20 março, 2013

Dos Comentários sobre os Salmos, de Santo Agostinho, bispo (Sl 85,1: CCL39,1176-1177) (Séc.V)

Jesus Cristo ora por nós, ora em nós,

e recebe a nossa oração

Deus não poderia conceder dom maior aos homens do que dar-lhes como Cabeça a sua Palavra,

pela qual criou todas as coisas, e a ela uni-los como membros, para que o Filho de Deus fosse

também filho do homem, um só Deus com o Pai, um só homem com os homens. Por

conseguinte, quando dirigimos a Deus nossas súplicas, não separemos dele o Filho; e, quando o

Corpo do Filho orar, não separe de si sua Cabeça. Deste modo, o único salvador de seu corpo,

nosso Senhor Jesus Cristo, é o mesmo que ora por nós, ora em nós e recebe a nossa oração.

Ele ora por nós como nosso sacerdote; ora em nós como nossa cabeça e recebe a nossa oração

como nosso Deus.

Reconheçamos nele a nossa voz, e em nós a sua voz. E quando se disser sobre o Senhor Jesus,

sobretudo nos profetas, algo referente àquela humilhação aparentemente indigna de Deus, não

hesitemos em lhe atribuir, já que ele não hesitou em fazer-se um de nós. É a ele que toda a

criação serve, porque todo o universo é obra de suas mãos.

Por isso, contemplamos sua divindade e majestade, quando ouvimos: No princípio era a

Palavra, e a Palavra estava com Deus; e a Palavra era Deus. No princípio estava ela com

Deus. Tudo foi feito por ela e sem ela nada se fez (Jo 1,1-3). Mas se nesta passagem

contemplamos a divindade do Filho de Deus que supera as mais excelsas criaturas, ouvimos

também em outras passagens da Escritura o mesmo Filho de Deus que geme, ora e louva.

Hesitamos então em atribuir-lhe tais palavras, porque nosso pensamento reluta em passar da

contemplação de sua divindade à sua humilhação, como se fosse uma injúria reconhecer como

homem aquele a quem orávamos como a Deus; por isso, o nosso pensamento fica muitas vezes

perplexo, e esforça-se por alterar o sentido das palavras.

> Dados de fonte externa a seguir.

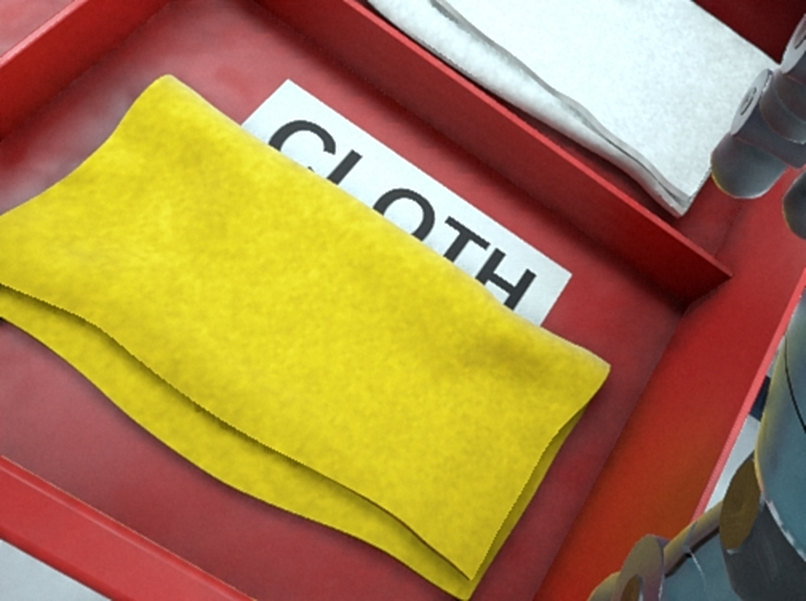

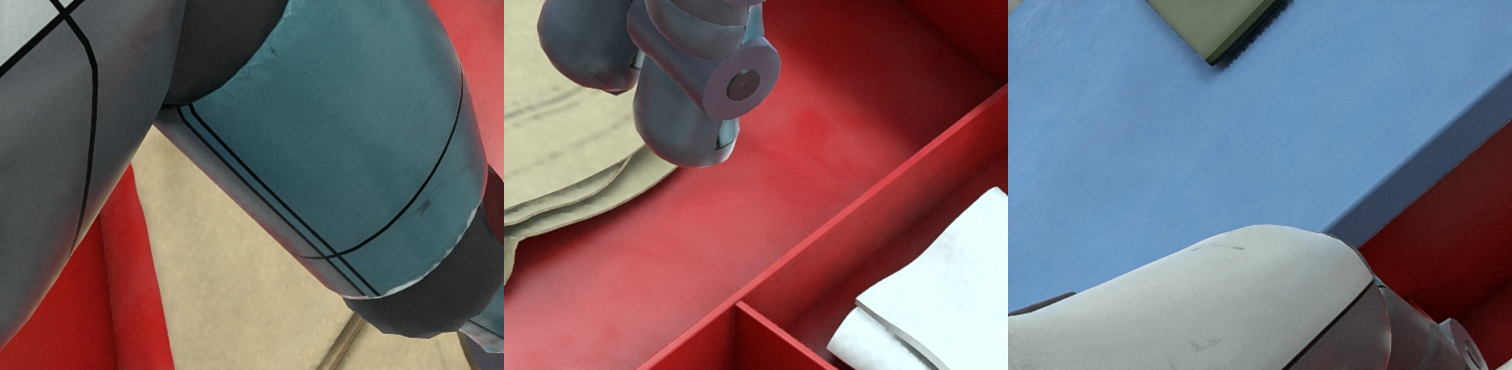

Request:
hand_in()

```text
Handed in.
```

Porém, não encontramos na Escritura

recurso algum para aplicar tais palavras senão ao Filho de Deus, sem jamais separá-las dele.

Despertemos, pois, e estejamos vigilantes na fé. Consideremos aquele que assumiu a condição

de servo, a quem há pouco contemplávamos na condição de Deus; tornando-se semelhante aos

homens e sendo visto como homem, humilhou-se a si mesmo, fazendo-se obediente até à morte

(cf. Fl 2,7-8). E quis tornar suas as palavras do salmo, ao dizer, pregado na cruz: Meu Deus,

meu Deus, por que me abandonaste? (Sl 21,1).

Ele ora na sua condição de servo, e recebe a nossa oração na sua condição de Deus; ali é

criatura, aqui o Criador; sem sofrer mudança, assumiu a condição mutável da criatura, fazendo

de nós, juntamente comele, um só homem, cabeça e corpo. Nossa oração, pois, se dirige a ele,

por ele e nele; oramos juntamente com ele e ele ora juntamente conosco.